Our data can be modeled in two ways. Wild-type p53 could bind directly to DNA and activate transcription. This model is supported by the fact that p53 contains a basic COOH-terminus and that p53 is known to bind DNA cellulose. An alternative model is one in which p53 does not bind DNA directly but interacts with other proteins that bind DNA. In either case, the two mutations analyzed may have major effects on the conformation of p53, since both of these mutations are no longer recognized by the conformation-dependent p53 monoclonal antibody PAb246 (28). These conformational changes might not allow p53 to dimerize or cooperate with other factors to transactivate expression of other genes.

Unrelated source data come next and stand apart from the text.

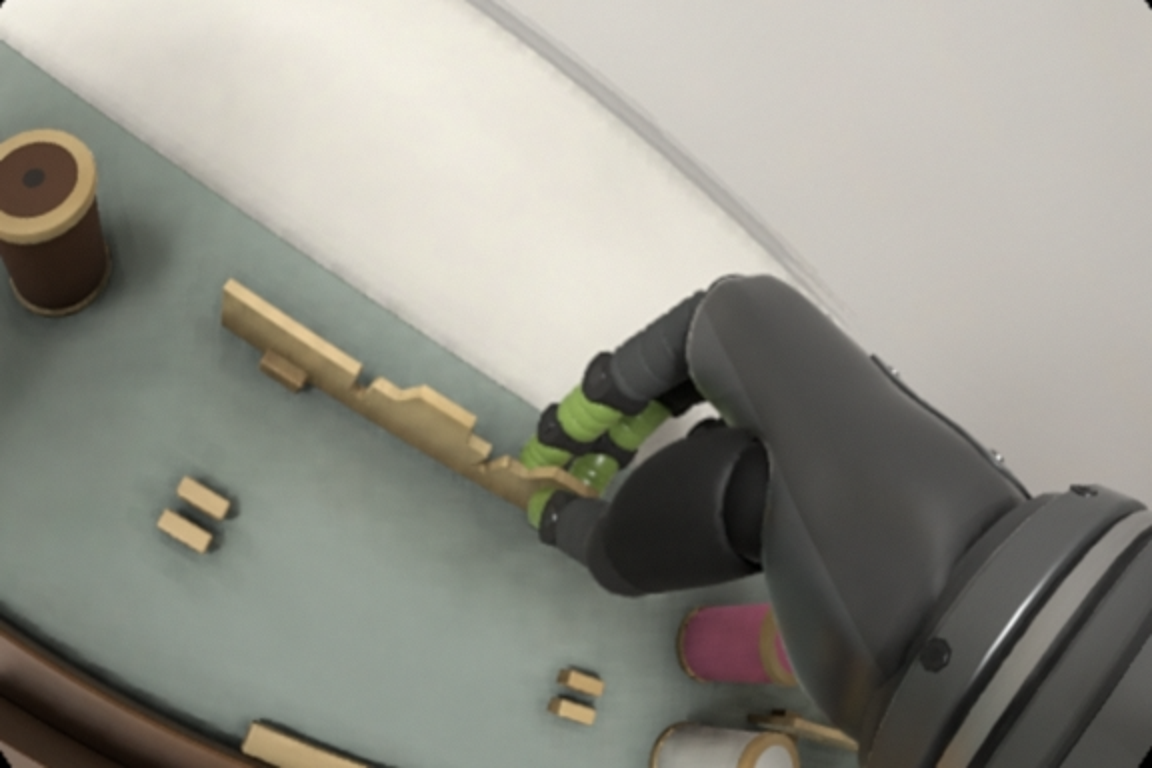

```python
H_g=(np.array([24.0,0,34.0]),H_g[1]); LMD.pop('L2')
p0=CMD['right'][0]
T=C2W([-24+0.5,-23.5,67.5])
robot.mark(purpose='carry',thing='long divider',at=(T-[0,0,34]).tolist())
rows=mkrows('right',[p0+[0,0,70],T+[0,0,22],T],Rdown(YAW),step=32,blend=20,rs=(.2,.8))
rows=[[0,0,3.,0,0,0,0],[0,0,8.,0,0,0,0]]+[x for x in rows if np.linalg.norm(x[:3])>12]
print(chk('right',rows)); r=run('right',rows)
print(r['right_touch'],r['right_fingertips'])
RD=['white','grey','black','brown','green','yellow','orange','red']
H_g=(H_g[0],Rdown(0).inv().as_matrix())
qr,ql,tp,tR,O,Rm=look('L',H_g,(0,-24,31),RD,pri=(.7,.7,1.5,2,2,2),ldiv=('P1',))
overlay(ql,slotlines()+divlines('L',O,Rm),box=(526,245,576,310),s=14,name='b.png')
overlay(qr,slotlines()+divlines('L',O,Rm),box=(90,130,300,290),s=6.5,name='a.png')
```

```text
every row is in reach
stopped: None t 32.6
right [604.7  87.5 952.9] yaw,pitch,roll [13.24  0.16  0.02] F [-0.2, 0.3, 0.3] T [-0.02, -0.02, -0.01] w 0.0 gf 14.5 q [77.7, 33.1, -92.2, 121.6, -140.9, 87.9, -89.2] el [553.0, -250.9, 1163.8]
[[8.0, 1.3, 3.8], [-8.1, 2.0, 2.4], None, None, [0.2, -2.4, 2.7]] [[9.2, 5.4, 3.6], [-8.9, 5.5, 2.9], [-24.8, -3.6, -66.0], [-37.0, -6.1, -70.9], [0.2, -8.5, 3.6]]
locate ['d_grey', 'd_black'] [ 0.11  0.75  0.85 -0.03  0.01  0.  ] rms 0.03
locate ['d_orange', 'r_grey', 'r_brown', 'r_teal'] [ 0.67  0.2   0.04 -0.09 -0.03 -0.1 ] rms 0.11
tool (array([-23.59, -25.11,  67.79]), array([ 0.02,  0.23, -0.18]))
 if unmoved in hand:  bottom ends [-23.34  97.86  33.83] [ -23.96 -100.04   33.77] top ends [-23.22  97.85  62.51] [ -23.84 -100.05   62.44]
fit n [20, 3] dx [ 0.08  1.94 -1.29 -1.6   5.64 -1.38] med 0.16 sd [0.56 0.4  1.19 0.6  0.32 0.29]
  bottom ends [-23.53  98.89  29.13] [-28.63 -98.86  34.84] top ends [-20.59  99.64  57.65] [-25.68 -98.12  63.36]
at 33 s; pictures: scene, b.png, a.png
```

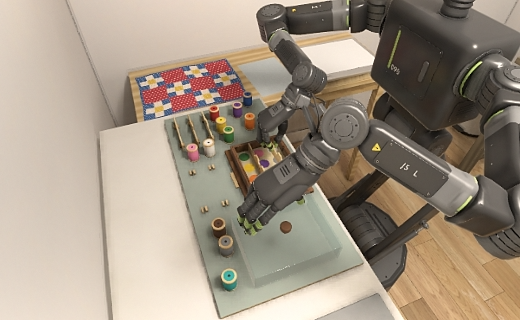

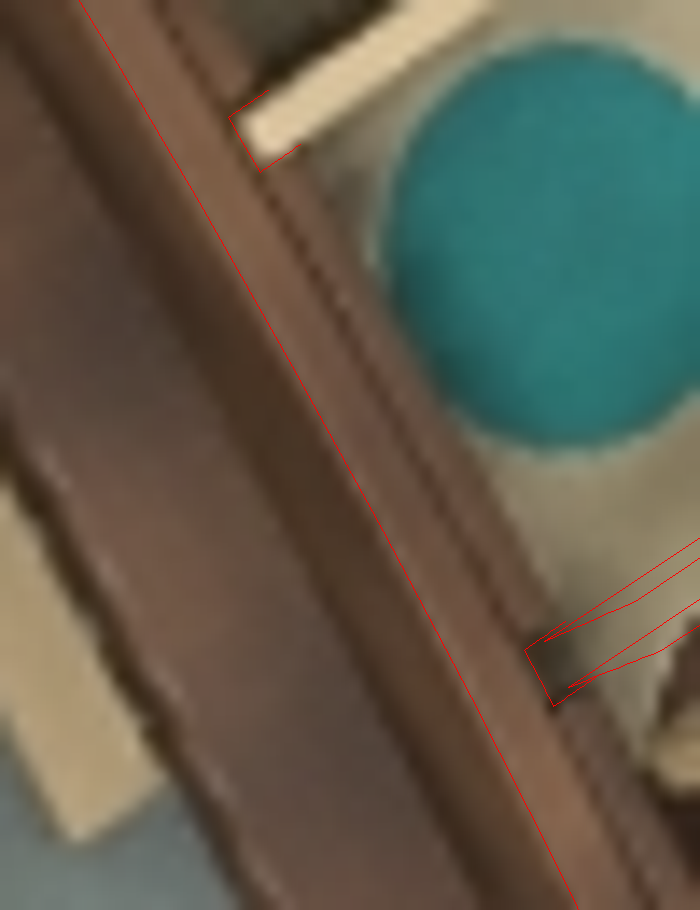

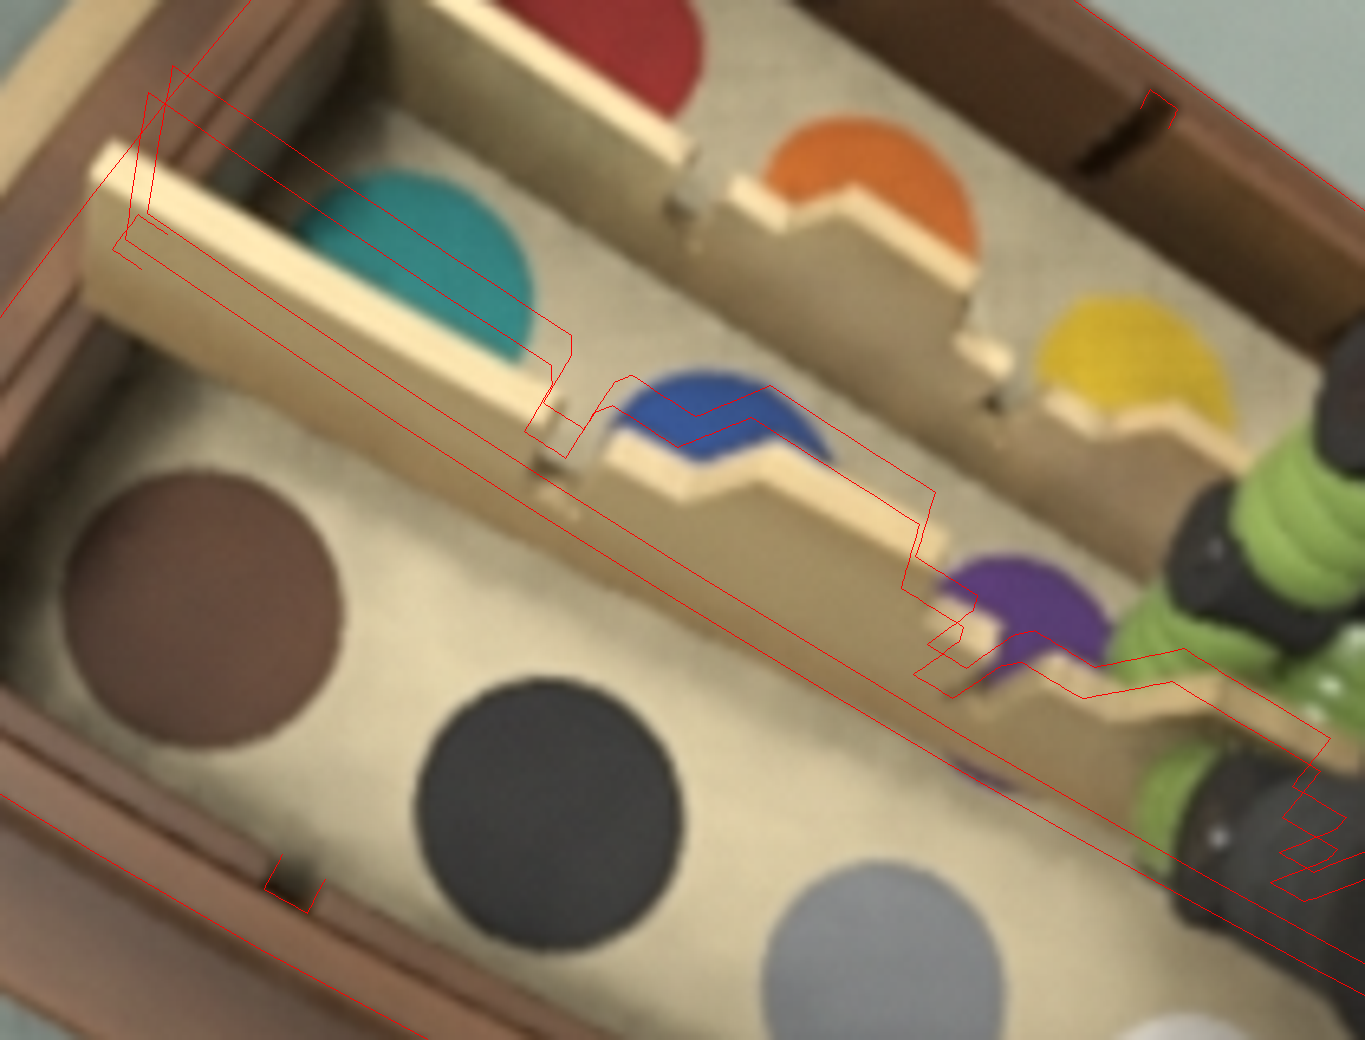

The observation that p53 is involved in the transcriptional machinery is not totally unexpected. Other proto-oncogene products have been shown to be transcriptional activators. The fos and jun oncogenes form dimers and together activate transcription (30). The myb oncogene, which has similarities to p53, has also been shown to activate transcription (25). In both of these examples, the proto-oncogenes c-fos and c-myb activated transcription as well as their transforming counterparts v-fos and v-myb (16, 25). Thus p53 is a paradigm for the model whereby a tumor-suppressing gene is inactivated by loss of its ability to function as a transcriptional activator.